Он подумал немного, потом снова открыл кейс и вытащил еще две пачки.
— Свое плечо я тебе прощаю. А моего дружка больше не обижай. Договорились? Это в твоих же интересах, Бунчук. Ты ведь человека совсем достал. Если бы я не вмешался, он бы тебя сделал, точно говорю. Валялся бы ты с пулей во лбу. У нас он одним из лучших был. Ну, сам подумай, даже если бы ты его убрал — тут только один вариант, сломать его не получилось бы, — разве тебе бы это простили? За него мы тебя бы немедленно достали. Не я, так другие, у него друзей много, мы своих не забываем. Так что я улаживаю очень серьезный конфликт, оказываю тебе, понимаешь, услугу. И задаром.
— Черт с тобой, — все с той же злобностью сказал Бунчук. — Верни еще пять штук.
Кошелев покачал головой, еще раз залез в кейс, перебросил Бунчуку еще упаковку.
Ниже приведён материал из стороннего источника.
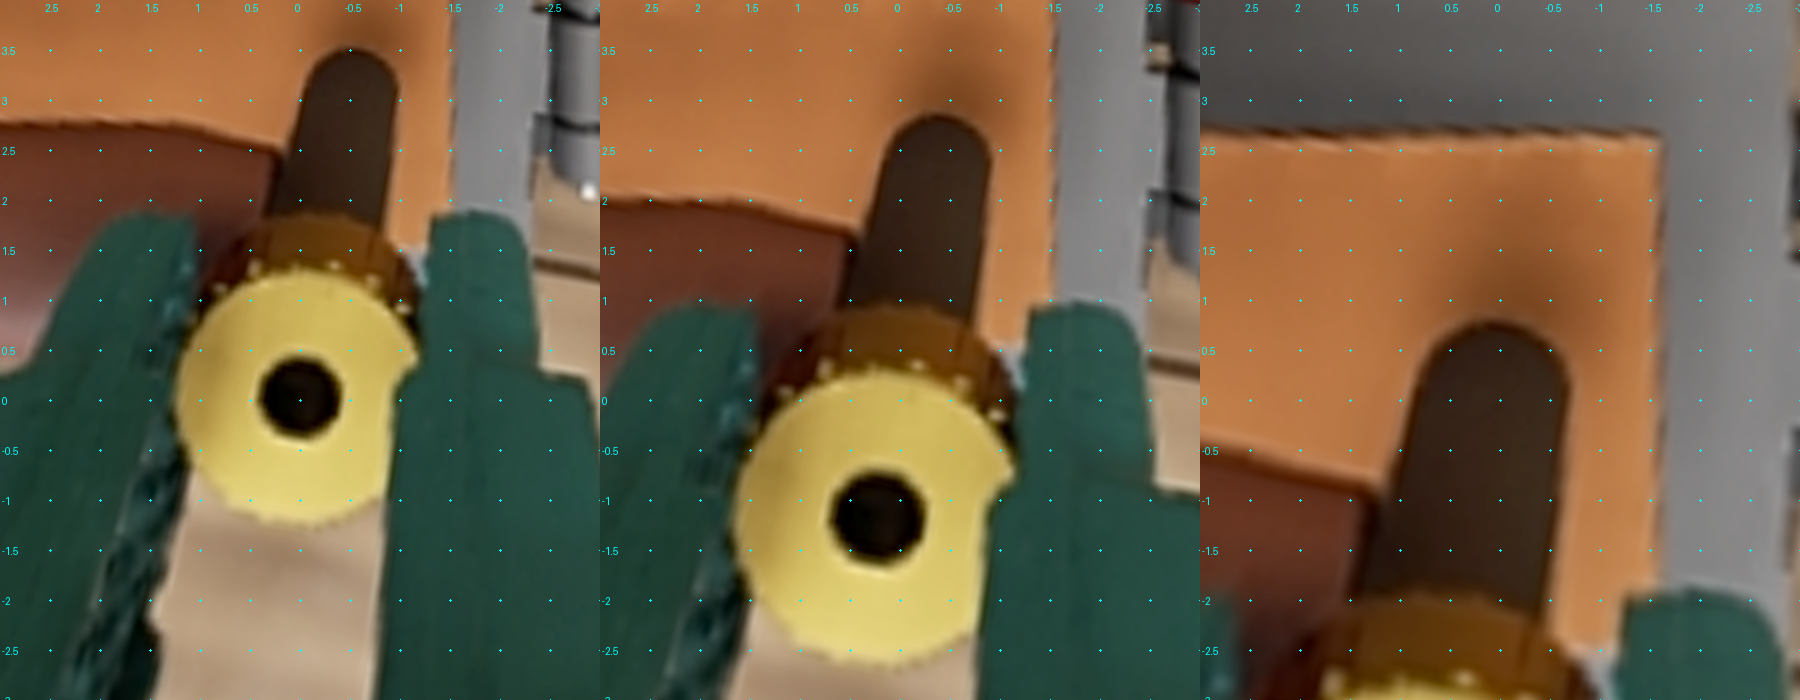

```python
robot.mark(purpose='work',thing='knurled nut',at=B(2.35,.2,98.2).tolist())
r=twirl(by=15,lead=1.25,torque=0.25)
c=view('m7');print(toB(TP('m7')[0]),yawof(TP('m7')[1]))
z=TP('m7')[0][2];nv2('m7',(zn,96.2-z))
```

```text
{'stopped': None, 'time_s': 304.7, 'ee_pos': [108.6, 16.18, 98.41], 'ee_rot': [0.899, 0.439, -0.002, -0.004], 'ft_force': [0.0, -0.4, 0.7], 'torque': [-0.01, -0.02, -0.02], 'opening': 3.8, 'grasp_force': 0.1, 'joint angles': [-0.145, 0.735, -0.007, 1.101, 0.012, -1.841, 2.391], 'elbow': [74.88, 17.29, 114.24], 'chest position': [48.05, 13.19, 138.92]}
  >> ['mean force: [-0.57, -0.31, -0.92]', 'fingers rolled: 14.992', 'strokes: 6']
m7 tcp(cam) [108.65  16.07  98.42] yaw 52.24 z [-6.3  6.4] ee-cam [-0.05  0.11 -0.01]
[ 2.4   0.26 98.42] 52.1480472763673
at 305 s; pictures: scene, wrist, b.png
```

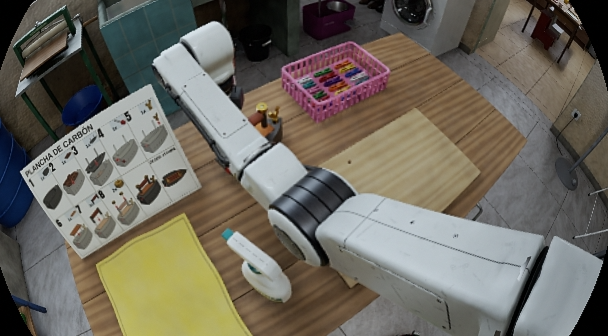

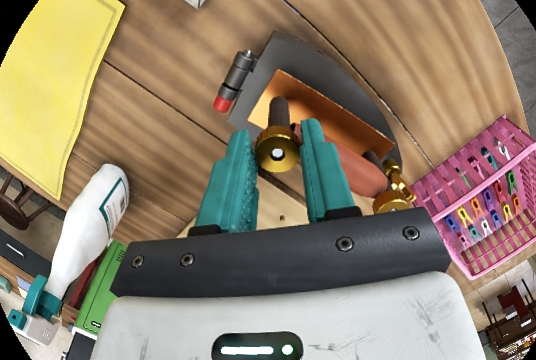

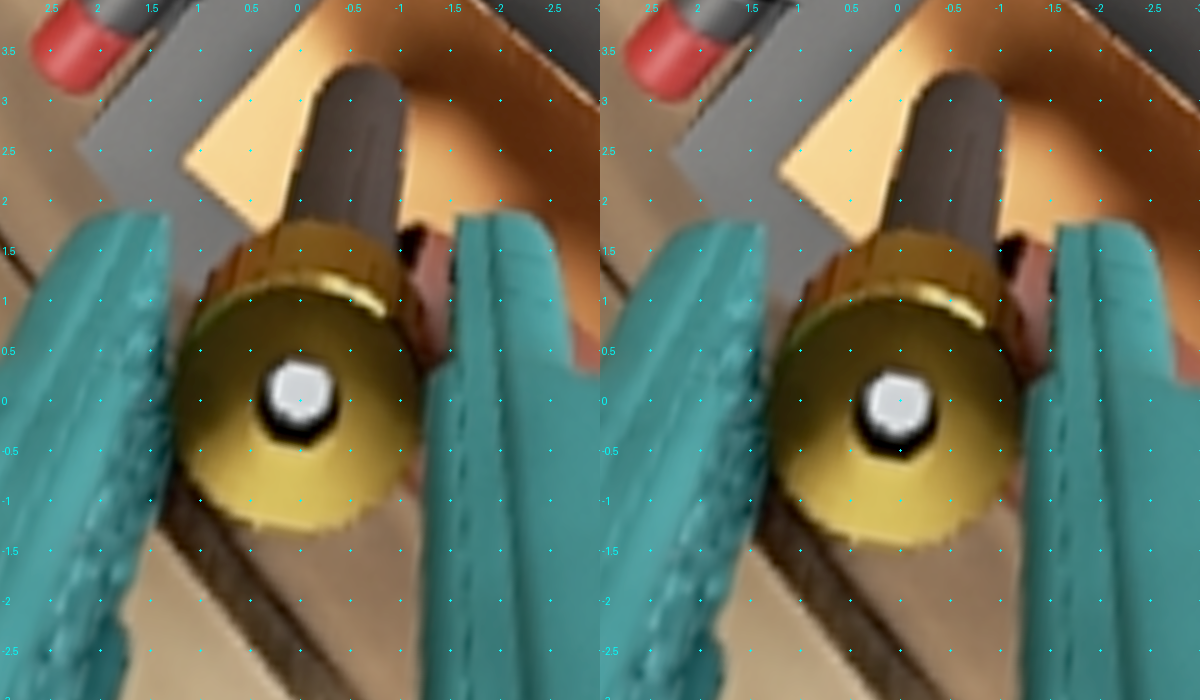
— Мелочиться не буду. Значит, все уладили. И этого козла из отделения ты уж придержи. Объясни ему, что к чему. А то мы ему, дураку, анкету попортим… Ну ладно, Бунчук, извини, если что не так. Сам виноват. Надеюсь, в следующий раз будем договариваться как цивилизованные люди. Пойди нам дверь открой, не будем же мы через окно прыгать, как мальчишки…
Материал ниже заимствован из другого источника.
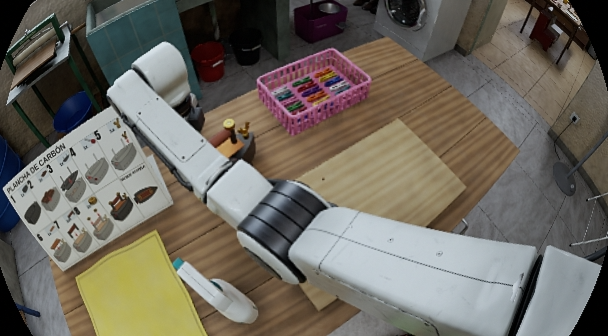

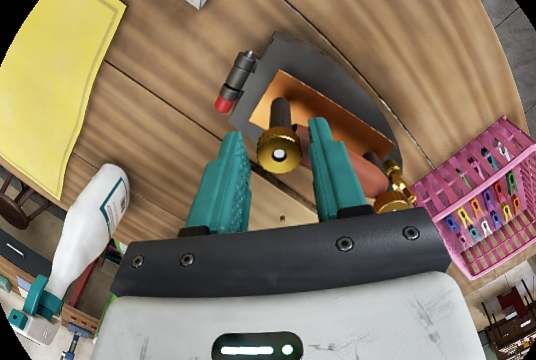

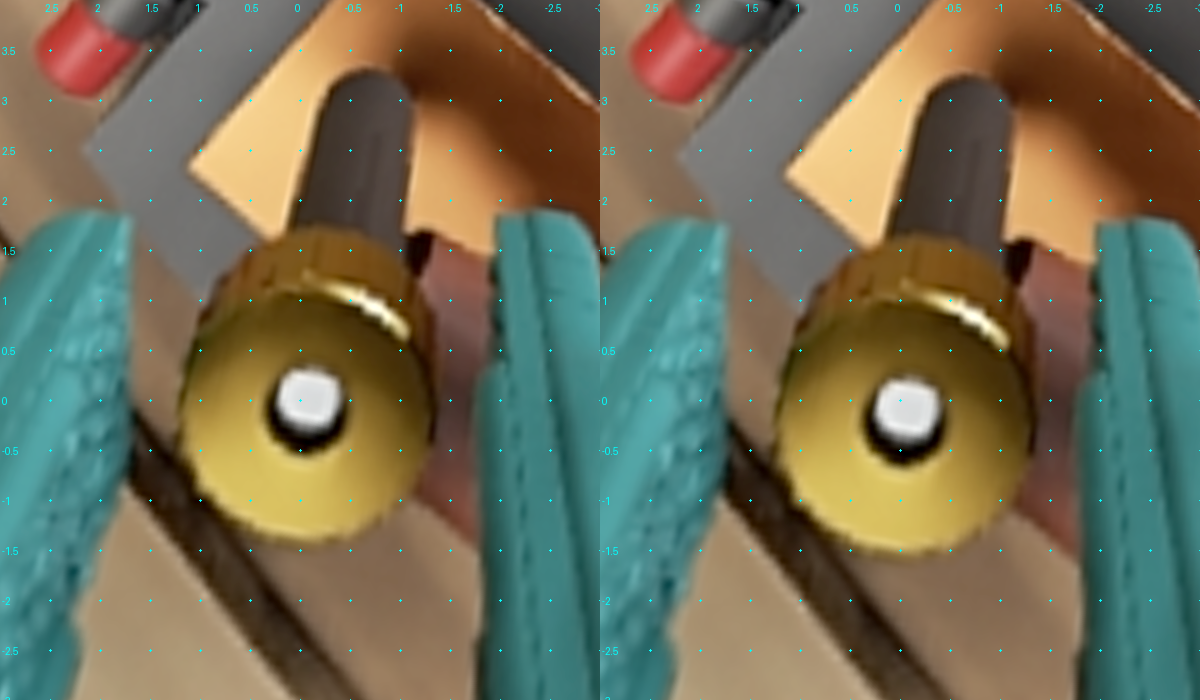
Небо уже посветлело. Серый рассвет по-воровски выползал на городские улицы. Спутники Кошелева мгновенно разошлись в разные стороны, и к «москвичу» они вернулись вдвоем.
— Ну, ты чего? — Кошелев первым прервал долгое молчание. — Все в порядке теперь. Все улажено.
— Что ж ты мне сразу не сказал? — спросил Славич.
— А зачем? — Кошелев грустновато усмехнулся. — Что бы это изменило?
— Может быть, и ничего, — согласился Славич. — А ты на кого работаешь? Если не секрет.
— На себя, Игорь, исключительно на себя. И не смотри ты на меня так. Ты можешь другой вариант предложить? Ребятам есть-пить надо, семья у каждого, дети… Мы прикрываем несколько точек, «крышу» им делаем. Все ведь довольны. Думаешь, бандитская «крыша» лучше? Мы берем, кстати, гораздо меньше. По-человечески. А с Бунчуком действительно давно намечали разобраться, ты просто очень вовремя пришел.
— Вообще разницу я не вполне улавливаю.
— Между нами и ими? Да ты чего! Я тебе про следователя рассказывал. Мы ведь это делаем. А тебе помогли, девушке твоей! Пять лимонов, считай, отдали, чтобы все утрясти.